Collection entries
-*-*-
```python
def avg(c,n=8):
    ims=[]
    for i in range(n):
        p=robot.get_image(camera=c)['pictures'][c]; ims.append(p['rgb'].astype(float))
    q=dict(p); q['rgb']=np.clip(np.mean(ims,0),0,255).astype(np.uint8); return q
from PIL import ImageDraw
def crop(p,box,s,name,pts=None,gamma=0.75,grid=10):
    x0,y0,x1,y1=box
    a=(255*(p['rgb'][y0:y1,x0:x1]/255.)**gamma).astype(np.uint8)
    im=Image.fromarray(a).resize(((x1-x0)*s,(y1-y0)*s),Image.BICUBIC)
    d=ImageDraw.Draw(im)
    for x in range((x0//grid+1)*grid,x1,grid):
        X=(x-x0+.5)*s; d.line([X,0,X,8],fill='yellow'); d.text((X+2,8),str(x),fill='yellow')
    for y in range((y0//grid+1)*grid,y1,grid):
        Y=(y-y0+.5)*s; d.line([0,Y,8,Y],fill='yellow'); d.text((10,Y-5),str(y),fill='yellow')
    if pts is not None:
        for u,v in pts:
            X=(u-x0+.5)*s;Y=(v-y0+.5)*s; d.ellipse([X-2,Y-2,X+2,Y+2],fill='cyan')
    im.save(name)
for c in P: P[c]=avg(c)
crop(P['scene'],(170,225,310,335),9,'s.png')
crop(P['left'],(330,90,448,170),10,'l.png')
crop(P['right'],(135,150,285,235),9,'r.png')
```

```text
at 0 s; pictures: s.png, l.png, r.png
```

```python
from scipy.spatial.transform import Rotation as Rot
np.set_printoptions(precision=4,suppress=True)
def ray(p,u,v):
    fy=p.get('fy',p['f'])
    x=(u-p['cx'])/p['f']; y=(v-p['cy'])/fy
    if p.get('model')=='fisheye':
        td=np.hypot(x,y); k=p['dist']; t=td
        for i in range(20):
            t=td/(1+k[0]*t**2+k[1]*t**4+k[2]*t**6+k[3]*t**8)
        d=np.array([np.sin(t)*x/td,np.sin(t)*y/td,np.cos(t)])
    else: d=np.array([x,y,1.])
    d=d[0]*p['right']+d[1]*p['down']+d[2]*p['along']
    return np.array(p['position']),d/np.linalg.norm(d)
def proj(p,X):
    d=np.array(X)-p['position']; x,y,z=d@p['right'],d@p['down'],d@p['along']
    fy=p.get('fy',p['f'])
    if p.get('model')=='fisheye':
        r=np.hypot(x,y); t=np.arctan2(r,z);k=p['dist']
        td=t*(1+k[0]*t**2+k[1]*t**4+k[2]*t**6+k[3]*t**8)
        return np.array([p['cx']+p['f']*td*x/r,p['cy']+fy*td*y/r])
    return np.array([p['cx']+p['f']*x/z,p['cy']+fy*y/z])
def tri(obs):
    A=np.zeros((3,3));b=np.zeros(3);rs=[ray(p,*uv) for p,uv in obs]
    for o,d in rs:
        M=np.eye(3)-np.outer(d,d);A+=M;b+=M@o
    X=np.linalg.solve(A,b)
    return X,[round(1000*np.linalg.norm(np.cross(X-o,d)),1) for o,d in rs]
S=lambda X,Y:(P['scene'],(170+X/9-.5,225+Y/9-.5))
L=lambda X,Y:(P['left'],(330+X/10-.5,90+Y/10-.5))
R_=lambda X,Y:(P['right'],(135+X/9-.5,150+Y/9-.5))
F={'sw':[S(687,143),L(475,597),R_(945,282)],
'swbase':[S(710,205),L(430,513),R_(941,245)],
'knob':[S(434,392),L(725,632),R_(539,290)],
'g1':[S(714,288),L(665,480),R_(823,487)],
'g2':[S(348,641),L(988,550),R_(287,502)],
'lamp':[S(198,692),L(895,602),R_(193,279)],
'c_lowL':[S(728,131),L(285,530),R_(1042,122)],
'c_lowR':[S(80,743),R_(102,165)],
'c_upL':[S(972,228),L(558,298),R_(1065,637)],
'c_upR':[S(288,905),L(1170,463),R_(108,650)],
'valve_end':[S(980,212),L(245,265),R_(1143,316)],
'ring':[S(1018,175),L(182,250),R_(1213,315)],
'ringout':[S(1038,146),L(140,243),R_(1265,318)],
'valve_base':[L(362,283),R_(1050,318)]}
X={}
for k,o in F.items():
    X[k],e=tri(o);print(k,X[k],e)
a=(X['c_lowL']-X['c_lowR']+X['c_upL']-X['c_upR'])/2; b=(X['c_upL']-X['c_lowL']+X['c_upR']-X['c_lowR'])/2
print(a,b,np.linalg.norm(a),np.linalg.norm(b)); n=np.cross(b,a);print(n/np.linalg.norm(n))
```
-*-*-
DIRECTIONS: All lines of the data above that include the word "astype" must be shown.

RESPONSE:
        p=robot.get_image(camera=c)['pictures'][c]; ims.append(p['rgb'].astype(float))
    q=dict(p); q['rgb']=np.clip(np.mean(ims,0),0,255).astype(np.uint8); return q
    a=(255*(p['rgb'][y0:y1,x0:x1]/255.)**gamma).astype(np.uint8)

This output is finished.